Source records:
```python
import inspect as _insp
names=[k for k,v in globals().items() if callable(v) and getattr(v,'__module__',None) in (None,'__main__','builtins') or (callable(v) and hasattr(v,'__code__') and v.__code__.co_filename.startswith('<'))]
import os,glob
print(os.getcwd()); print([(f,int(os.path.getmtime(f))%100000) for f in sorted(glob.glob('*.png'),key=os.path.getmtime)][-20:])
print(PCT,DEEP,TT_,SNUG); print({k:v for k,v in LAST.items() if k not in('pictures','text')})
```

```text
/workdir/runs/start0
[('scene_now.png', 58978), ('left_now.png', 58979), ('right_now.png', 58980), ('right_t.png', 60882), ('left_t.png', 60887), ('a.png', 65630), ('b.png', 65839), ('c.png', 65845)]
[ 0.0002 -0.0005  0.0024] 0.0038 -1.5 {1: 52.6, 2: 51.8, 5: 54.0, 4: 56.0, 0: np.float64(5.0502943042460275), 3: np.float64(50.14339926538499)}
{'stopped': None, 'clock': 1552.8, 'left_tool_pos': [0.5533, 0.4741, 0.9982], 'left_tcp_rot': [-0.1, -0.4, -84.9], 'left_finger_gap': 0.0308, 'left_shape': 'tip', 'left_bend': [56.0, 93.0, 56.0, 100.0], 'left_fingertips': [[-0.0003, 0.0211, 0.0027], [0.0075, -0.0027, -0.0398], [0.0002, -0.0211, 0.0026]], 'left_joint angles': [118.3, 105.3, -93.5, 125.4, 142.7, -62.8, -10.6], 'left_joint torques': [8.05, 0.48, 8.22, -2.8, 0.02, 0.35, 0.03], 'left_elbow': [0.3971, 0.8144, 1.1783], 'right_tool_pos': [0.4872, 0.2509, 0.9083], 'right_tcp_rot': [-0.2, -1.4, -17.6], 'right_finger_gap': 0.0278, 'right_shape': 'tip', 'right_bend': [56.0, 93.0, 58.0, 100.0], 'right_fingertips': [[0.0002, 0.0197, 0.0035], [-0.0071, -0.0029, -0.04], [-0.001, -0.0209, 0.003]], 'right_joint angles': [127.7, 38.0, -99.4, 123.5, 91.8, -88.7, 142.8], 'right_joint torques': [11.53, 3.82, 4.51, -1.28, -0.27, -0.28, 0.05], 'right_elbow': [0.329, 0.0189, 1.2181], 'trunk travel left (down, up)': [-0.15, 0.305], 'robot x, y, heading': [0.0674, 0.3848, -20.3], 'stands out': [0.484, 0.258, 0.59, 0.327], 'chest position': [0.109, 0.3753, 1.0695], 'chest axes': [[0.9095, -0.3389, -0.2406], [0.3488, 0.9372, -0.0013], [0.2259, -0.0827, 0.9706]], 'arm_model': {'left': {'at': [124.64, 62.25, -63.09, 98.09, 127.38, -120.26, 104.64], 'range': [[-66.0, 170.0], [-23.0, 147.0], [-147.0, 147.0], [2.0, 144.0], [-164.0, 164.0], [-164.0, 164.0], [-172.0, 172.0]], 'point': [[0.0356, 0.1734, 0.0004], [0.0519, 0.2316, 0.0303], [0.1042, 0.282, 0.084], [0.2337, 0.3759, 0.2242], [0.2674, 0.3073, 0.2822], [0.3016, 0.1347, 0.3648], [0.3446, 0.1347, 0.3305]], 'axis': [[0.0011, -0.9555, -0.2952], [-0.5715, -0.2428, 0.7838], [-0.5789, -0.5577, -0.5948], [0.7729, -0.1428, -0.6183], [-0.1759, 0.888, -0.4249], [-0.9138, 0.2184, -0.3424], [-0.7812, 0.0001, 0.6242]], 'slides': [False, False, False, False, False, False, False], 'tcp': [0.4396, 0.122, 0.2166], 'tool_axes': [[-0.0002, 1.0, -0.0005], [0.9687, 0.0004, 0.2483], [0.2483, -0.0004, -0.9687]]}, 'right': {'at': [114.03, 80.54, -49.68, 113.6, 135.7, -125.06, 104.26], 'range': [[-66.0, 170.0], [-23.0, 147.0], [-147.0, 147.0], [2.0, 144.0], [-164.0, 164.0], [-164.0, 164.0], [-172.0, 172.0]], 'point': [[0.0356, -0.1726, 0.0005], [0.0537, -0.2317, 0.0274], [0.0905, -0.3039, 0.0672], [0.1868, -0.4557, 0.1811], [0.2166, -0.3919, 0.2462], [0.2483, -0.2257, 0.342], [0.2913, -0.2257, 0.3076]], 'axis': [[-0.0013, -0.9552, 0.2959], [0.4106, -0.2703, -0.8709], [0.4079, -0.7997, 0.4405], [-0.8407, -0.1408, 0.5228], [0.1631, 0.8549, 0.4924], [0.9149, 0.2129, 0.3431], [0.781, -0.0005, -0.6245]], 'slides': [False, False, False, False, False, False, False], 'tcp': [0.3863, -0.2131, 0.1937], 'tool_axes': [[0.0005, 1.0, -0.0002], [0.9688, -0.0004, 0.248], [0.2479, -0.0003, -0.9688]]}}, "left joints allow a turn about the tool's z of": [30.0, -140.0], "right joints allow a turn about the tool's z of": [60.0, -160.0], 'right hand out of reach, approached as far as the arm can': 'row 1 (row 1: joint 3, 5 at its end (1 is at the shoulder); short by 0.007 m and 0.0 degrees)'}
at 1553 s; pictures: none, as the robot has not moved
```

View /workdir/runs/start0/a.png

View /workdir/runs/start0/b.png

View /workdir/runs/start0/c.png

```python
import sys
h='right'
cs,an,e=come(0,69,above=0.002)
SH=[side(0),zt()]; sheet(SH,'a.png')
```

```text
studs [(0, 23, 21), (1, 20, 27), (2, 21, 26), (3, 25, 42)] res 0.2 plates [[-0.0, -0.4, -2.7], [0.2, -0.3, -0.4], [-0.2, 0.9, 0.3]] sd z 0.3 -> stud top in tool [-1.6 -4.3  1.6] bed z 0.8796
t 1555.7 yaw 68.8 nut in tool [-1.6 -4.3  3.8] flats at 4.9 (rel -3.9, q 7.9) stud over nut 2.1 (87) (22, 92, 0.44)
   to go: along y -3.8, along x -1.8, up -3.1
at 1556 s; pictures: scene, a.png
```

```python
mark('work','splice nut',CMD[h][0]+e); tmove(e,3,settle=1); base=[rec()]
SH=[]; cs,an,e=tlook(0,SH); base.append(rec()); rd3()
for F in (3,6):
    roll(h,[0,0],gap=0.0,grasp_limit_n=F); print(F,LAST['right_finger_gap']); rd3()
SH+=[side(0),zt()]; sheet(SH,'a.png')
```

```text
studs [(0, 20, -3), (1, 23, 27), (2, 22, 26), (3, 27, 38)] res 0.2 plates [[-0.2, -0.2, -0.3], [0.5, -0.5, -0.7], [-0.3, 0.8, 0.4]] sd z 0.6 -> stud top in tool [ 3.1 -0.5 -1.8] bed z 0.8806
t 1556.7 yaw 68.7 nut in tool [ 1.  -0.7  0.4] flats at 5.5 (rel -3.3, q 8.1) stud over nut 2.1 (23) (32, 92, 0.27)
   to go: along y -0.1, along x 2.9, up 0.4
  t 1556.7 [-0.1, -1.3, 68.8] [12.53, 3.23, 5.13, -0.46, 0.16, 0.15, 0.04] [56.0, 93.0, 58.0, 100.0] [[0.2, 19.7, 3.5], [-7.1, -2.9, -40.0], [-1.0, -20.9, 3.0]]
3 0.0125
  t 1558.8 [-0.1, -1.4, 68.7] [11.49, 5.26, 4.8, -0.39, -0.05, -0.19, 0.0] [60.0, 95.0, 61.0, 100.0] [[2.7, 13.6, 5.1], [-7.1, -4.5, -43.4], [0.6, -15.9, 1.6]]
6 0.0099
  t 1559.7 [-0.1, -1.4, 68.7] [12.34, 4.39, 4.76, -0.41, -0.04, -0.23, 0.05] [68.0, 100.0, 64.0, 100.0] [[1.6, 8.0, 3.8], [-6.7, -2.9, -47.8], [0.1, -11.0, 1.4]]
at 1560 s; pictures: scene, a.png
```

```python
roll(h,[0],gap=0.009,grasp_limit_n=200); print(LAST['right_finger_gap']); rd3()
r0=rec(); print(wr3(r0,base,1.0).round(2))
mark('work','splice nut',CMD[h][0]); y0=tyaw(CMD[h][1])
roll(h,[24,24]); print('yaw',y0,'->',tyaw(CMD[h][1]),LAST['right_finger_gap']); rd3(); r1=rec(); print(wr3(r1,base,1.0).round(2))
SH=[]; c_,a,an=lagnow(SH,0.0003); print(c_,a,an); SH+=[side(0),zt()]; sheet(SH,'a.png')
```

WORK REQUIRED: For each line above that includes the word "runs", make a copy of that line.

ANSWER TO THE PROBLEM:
/workdir/runs/start0
View /workdir/runs/start0/a.png
View /workdir/runs/start0/b.png
View /workdir/runs/start0/c.png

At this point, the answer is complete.